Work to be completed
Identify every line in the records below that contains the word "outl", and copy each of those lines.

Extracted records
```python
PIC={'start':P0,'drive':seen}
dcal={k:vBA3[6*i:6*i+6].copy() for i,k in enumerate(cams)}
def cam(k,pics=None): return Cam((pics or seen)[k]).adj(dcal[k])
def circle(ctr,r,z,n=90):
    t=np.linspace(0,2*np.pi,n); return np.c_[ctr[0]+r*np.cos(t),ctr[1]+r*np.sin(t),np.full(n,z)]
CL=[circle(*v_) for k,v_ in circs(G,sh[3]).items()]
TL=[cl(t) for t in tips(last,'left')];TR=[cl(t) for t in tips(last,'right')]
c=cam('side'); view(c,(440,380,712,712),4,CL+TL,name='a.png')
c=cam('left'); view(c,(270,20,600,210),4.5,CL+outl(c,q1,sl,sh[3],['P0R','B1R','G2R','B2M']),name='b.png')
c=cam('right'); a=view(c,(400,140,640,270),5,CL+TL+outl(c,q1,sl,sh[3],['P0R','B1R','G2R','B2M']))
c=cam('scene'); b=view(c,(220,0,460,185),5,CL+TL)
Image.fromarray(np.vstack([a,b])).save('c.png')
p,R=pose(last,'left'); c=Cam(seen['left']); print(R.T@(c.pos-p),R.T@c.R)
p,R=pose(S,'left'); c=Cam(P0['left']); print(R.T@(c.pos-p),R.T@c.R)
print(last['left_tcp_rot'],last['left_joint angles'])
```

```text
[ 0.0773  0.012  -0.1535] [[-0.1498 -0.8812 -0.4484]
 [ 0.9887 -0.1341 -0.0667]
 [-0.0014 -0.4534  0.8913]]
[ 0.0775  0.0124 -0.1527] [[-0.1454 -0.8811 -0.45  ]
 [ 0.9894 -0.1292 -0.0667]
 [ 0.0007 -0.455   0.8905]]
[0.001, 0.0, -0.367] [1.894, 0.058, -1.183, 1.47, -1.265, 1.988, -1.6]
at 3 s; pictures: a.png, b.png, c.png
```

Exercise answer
c=cam('left'); view(c,(270,20,600,210),4.5,CL+outl(c,q1,sl,sh[3],['P0R','B1R','G2R','B2M']),name='b.png')
c=cam('right'); a=view(c,(400,140,640,270),5,CL+TL+outl(c,q1,sl,sh[3],['P0R','B1R','G2R','B2M']))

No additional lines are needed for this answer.